400’ anni dalla morte di un genio assoluto, un mito, semplicemente William Shakespeare. Il mito è avvolto dal mistero, proprio come le origini della sua persona: nota è la rivendicazione della provenienza di Shakespeare in Sicilia, in base a una traduzione di un cognome siciliano, inoltre è celebre la teoria dell’incertezza sulla paternità di alcune sue opere. Crea ancora mistero fra tutti noi. Venerdì 10 Giugno presso il Palazzo Serra di Cassano, ovvero L’Istituto Italiano per gli Studi Filosofici, si è tenuto un incontro “consonante” fra letteratura, musica e poesia, cioè la presentazione di Amleto e Ofelia La critica shakespeariana negli scritti di Nicolò D’Alfonso a cura di Francesco D’Alfonso come studio della psicologia e patologia dei personaggi dell’ Amleto di Shakespeare e il disco Neapolitan Shakespeare del maestro Gianni Lamagna, già pubblicato da un anno, riguardatne la traduzione di 17 sonetti shakespeariani in lingua napoletana. Inoltre alla discussione partecipano Arturo Martorelli, componente del comitato dell’Istituto Italiano per gli Studi Filosofici, e Bruna Mancini, docente di letteratura inglese all’Università della Calabria.
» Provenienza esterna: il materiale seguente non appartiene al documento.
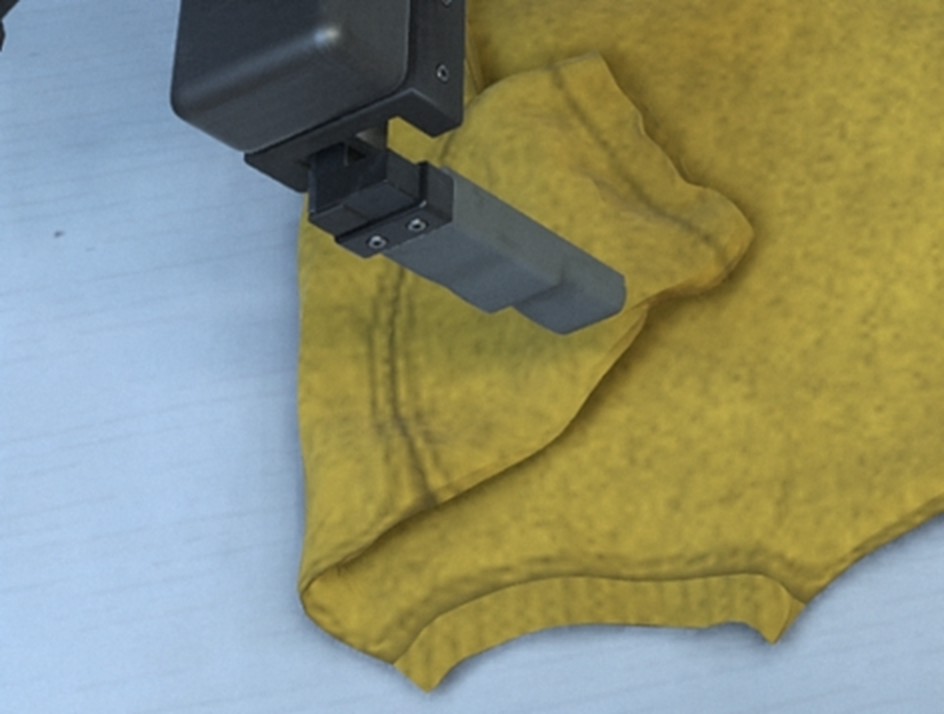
Martorelli evidenzia doverosamente la singolarità dell’operazione di D’Alfonso, ritenendolo  una figura sui generis, ma anche del suo discendente, ossia il curatore del libro, il quale si è applicato a un lavoro genealogico, di continuare la traccia di una personalità avente una caratura nazionale. Difatti la parabola degli intellettuali di una certa fama e statura tende ad essere ignorata nell’arco di qualche decennio, pertanto è imprescindibile un lavoro di scavo, di cura nell’analizzare il perché delle loro opere del passato. Martorelli fa risaltare con rilevante pregnanza il carattere dell’era contemporanea, ossia l’oblio, ricordando la ricorrenza del 40 esimo anno della morte di Luchino Visconti,  manifestando un’esigua premura di diffusione nel panorama dei mass-media di un monumento della nostra cultura nazionale (non solo cinema, ma anche lirica, teatro). Ricalchiamo quell’eco lontano (Leopardi) dei popoli antichi, che hanno agito all’interno della nostra società? È nostro oblio?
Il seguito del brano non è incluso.